At this time of year, for the past several years, we (where for these
purposes 'we' is Southwest Community Woodlands Trust) have put on
courses on making this or that out of the products of the forest, and
this autumn one of the things we'd decided to make was longbows. And
as soon as the idea was mooted I thought I definitely wanted to give
that a go. In the way of things, somebody knew a bowyer, a man called
Dave Cotterill, who turned out to be a gentle, competent man and a
most excellent teacher.

We started with an ash pole of about eight inches diameter which had
been cleft into four and left to season for three months (a year would
have been better). We also had some sawn staves which were better
seasoned, but all but one of us chose to use the cleft. So each bow
was made out of a quarter section of log. The bark was stripped to
expose the cambium. A centre line was then marked on the cambium, and
the front elevation of the bow maked out from this. The bows were made
to the measurements of the maker, so no two were intended to be
exactly alike.

Obviously with such large section staves there was a lot of waste to
remove.
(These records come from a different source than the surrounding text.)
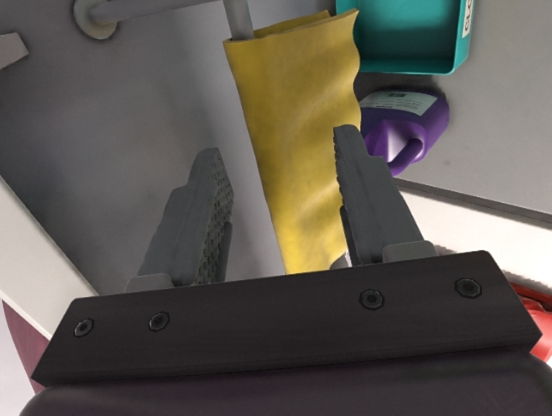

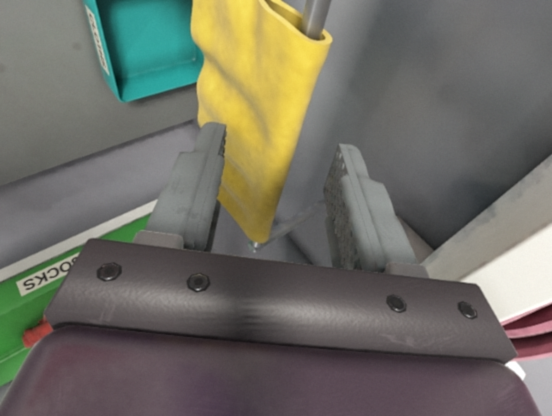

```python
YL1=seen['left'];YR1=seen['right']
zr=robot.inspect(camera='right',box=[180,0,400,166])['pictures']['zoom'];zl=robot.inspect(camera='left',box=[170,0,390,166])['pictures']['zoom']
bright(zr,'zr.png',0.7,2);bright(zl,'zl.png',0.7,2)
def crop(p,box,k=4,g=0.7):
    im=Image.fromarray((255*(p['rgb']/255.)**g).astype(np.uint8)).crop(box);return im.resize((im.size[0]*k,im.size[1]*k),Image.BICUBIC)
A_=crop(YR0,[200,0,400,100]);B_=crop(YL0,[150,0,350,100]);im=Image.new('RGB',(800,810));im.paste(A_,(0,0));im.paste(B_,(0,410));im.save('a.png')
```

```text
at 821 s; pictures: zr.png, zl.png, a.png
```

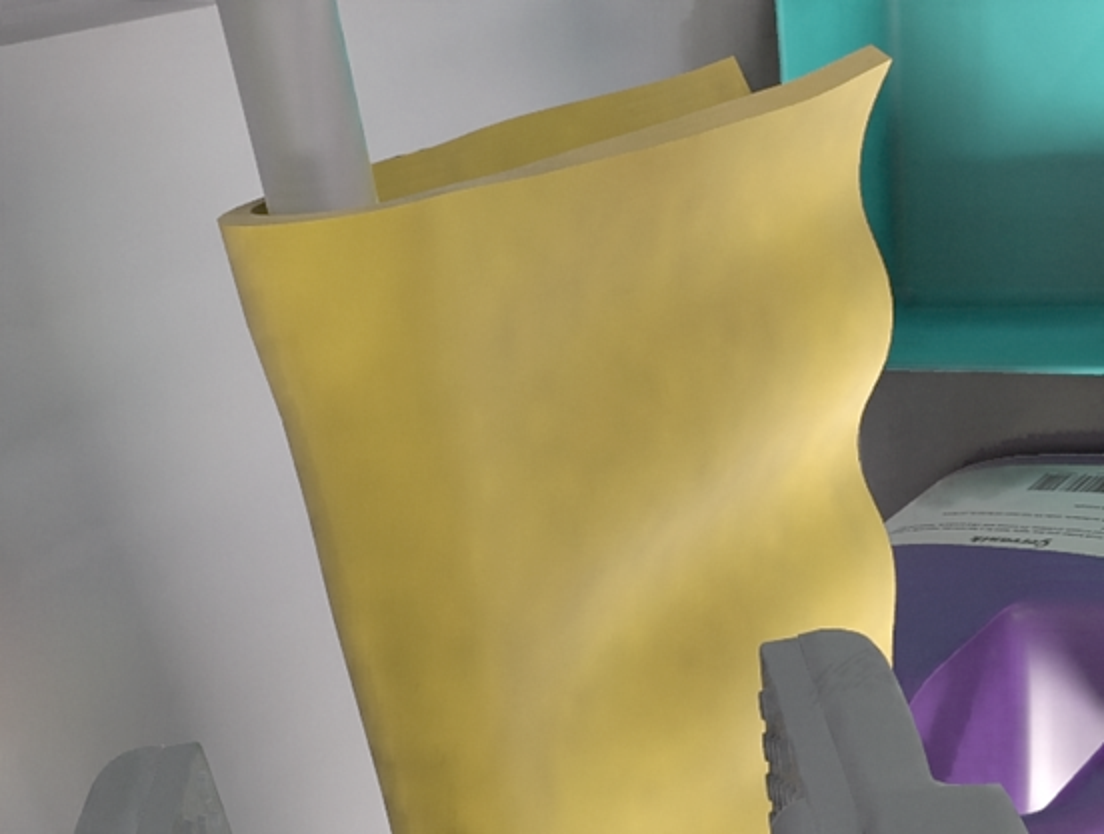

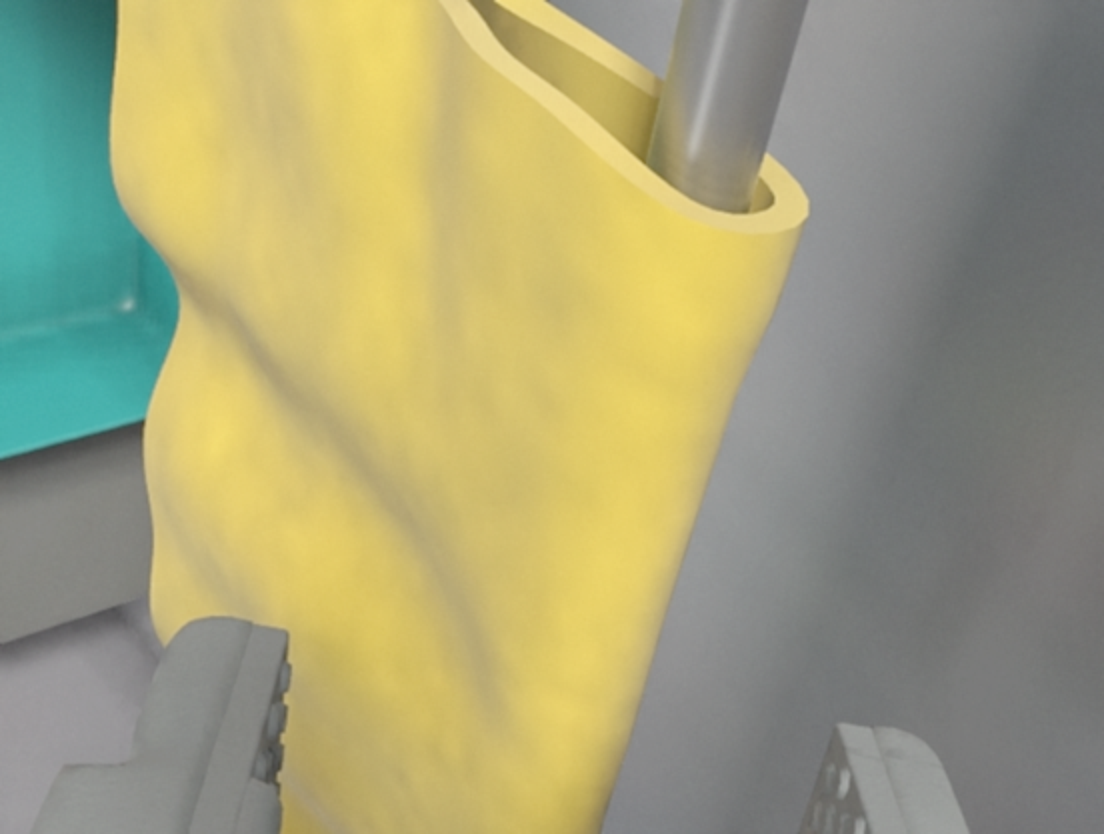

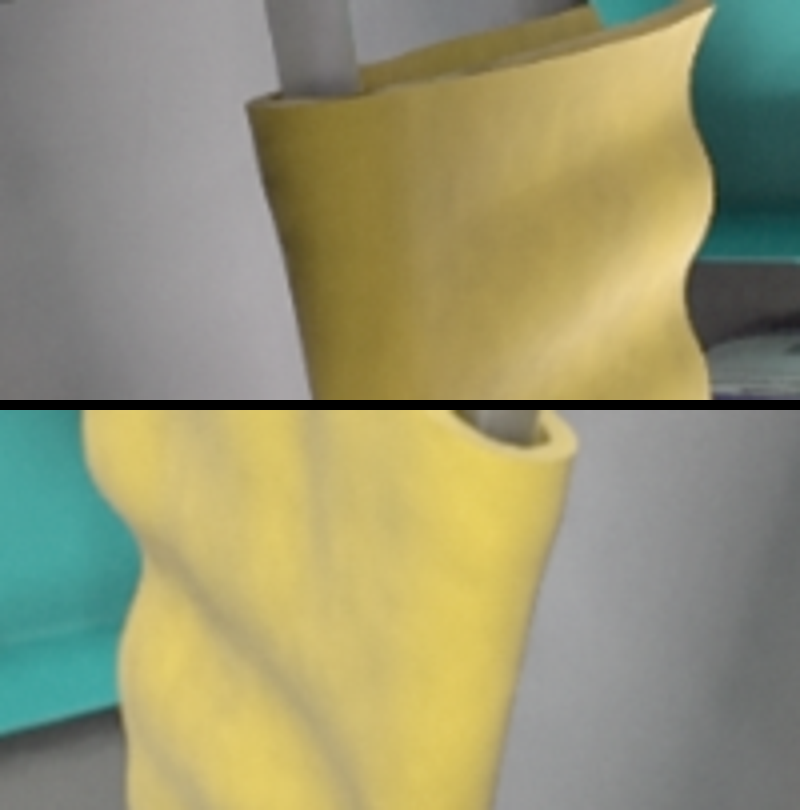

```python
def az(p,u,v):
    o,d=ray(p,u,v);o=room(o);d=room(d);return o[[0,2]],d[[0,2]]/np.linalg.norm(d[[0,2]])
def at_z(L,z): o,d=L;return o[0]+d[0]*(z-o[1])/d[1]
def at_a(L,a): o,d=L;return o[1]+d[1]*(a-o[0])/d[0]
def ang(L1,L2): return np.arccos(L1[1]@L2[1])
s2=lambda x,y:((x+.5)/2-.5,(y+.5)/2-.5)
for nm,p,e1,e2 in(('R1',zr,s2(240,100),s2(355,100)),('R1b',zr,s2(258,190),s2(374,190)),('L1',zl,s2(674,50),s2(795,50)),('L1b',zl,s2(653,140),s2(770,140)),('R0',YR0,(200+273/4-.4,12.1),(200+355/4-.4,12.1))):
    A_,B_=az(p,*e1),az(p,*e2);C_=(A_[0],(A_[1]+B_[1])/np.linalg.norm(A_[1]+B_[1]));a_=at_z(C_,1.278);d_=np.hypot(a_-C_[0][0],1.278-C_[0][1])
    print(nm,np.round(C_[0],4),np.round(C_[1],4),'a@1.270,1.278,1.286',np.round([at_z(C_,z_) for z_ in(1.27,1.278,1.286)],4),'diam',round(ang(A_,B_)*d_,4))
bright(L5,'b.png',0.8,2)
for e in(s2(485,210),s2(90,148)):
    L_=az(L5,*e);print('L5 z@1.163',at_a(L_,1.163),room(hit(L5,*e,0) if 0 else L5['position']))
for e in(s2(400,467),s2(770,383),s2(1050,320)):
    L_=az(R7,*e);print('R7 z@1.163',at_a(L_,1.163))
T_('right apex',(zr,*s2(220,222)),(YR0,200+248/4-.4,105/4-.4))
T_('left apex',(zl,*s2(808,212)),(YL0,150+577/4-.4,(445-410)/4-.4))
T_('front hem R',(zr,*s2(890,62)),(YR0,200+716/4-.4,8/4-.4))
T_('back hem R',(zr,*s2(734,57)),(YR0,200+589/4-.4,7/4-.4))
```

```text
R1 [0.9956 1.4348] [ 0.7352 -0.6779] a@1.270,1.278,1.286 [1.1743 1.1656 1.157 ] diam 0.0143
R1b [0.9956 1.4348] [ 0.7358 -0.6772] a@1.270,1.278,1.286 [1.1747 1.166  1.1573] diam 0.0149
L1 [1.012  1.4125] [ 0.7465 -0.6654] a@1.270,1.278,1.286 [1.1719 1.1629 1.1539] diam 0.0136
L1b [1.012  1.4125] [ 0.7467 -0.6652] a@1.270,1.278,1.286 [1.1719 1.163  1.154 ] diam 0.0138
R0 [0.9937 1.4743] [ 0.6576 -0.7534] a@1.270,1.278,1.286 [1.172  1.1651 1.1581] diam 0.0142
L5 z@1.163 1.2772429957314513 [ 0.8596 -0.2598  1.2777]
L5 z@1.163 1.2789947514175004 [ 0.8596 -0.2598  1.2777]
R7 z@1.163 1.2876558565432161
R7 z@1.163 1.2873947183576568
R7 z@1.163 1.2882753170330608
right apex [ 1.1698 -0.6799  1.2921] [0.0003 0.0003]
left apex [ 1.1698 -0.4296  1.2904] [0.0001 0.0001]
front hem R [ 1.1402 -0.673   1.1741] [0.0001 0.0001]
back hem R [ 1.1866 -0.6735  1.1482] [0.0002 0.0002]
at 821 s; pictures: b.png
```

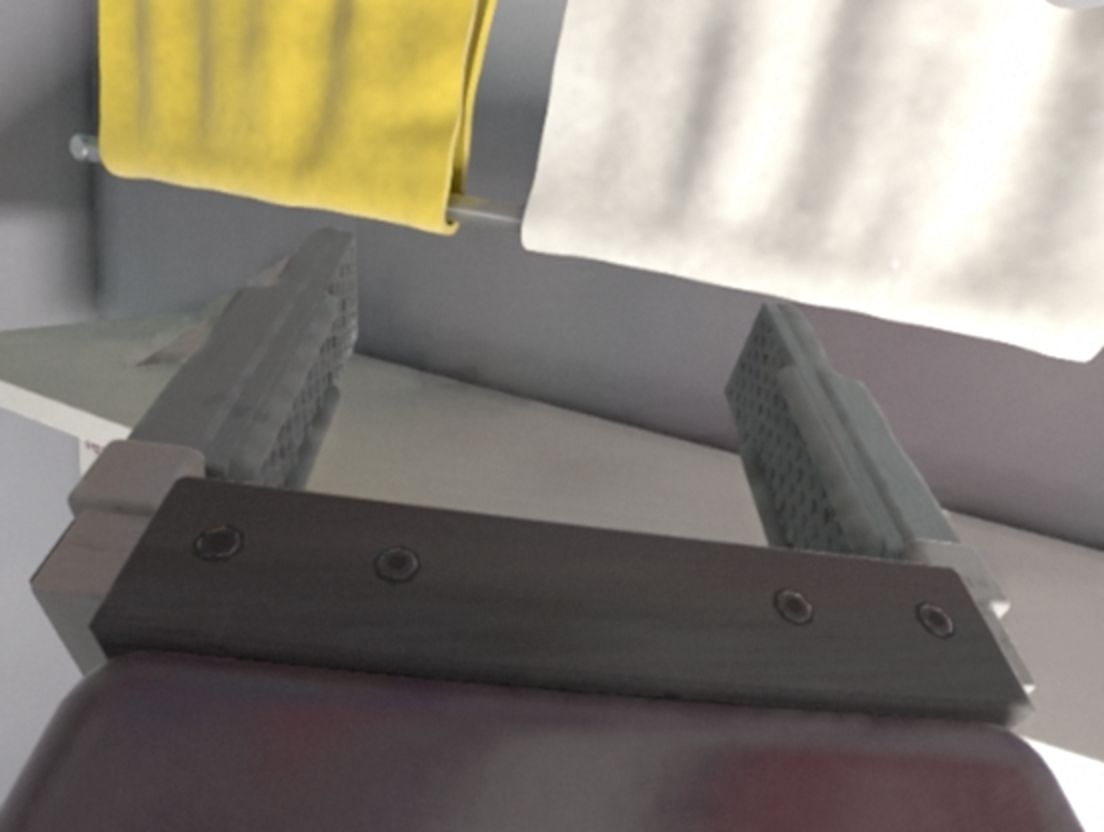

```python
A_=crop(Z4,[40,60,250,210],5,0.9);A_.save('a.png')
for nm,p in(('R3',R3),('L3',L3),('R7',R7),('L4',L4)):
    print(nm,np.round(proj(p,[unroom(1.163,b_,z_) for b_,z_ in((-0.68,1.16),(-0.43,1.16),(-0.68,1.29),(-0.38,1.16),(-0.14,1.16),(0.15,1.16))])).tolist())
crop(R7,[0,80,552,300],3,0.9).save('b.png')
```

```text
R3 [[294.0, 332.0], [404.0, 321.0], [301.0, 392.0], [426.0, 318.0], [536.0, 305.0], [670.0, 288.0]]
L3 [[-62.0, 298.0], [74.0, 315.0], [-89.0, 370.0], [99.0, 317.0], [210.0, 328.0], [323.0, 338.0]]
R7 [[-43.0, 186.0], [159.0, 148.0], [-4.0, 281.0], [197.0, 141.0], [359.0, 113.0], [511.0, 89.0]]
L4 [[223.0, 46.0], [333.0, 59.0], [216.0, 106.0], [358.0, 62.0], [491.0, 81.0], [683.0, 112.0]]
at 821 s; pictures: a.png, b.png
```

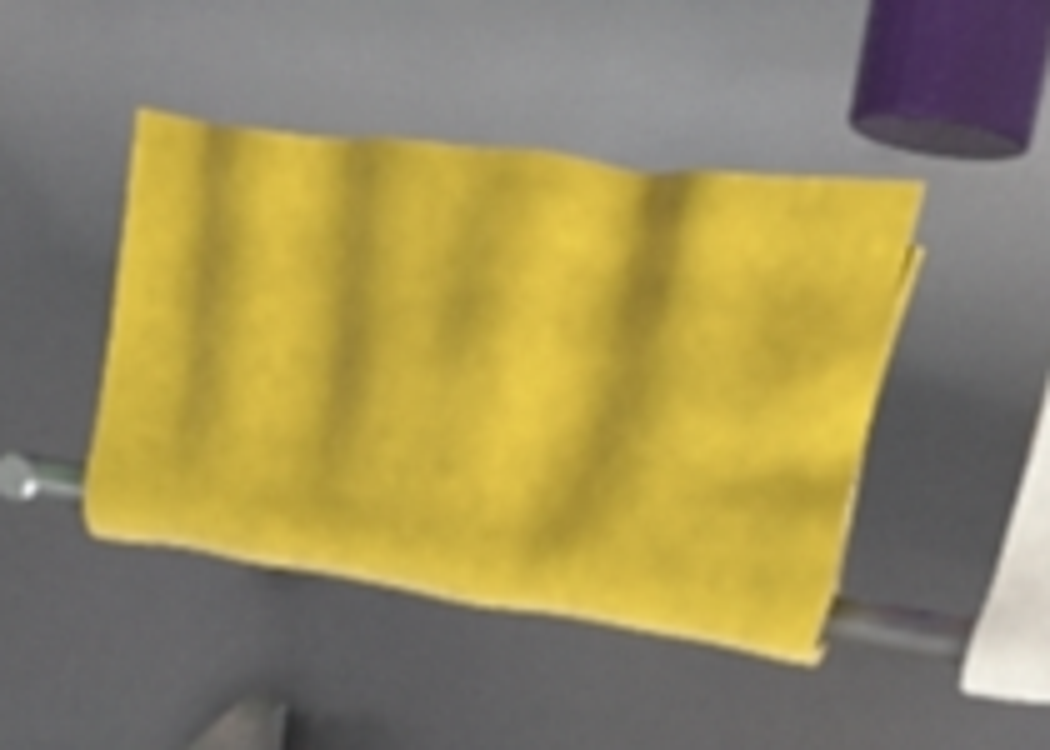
Had we been doing this modern fashion we would have used a
bandsaw, but we didn't have electricity (I should say that we were
working, as usual, under canvas in the meadow at Taliesin amid the
most glorious show of autumn colour), so we used sideaxes, billhooks
and hatchets for initial rough shaping, and then draw knives for the
next stage of shaping. I even removed a fair bit of waste from my
stave with a froe, which took a bit of courage!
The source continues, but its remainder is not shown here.